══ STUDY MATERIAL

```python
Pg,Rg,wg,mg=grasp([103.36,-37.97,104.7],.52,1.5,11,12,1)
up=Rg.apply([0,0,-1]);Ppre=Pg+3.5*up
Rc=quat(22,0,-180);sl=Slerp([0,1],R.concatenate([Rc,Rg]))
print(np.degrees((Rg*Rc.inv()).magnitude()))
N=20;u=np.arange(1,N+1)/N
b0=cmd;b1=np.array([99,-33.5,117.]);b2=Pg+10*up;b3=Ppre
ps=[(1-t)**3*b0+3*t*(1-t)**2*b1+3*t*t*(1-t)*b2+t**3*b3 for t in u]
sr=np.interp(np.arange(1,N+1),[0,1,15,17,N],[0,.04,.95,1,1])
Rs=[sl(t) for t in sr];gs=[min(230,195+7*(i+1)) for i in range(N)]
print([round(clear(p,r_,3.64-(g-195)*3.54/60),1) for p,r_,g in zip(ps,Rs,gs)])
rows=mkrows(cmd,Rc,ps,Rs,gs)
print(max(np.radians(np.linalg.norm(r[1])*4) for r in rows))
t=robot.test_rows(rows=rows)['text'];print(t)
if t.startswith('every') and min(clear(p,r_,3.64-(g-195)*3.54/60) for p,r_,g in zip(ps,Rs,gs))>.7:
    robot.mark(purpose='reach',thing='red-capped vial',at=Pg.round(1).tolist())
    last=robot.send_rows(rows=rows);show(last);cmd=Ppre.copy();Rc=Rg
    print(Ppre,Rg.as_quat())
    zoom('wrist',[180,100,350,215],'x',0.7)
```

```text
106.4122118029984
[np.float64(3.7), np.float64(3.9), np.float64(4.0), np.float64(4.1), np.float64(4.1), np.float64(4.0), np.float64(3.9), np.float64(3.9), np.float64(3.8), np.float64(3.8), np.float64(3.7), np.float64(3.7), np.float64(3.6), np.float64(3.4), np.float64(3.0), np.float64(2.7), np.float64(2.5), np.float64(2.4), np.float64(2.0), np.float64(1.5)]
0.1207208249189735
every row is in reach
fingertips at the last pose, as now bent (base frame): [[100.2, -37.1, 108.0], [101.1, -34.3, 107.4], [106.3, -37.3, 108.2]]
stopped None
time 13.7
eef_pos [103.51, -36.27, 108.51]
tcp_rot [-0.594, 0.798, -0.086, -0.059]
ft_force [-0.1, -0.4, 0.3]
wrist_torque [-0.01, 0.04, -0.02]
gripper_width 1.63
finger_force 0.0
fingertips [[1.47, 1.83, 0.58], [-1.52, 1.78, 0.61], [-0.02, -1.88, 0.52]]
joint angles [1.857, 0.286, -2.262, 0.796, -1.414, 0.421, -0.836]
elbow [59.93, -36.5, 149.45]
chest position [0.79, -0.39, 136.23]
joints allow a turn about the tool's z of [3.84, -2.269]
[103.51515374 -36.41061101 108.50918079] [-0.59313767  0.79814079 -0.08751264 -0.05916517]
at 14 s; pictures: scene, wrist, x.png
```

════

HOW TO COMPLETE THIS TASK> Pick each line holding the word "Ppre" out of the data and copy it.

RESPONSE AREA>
up=Rg.apply([0,0,-1]);Ppre=Pg+3.5*up
b0=cmd;b1=np.array([99,-33.5,117.]);b2=Pg+10*up;b3=Ppre
    last=robot.send_rows(rows=rows);show(last);cmd=Ppre.copy();Rc=Rg
    print(Ppre,Rg.as_quat())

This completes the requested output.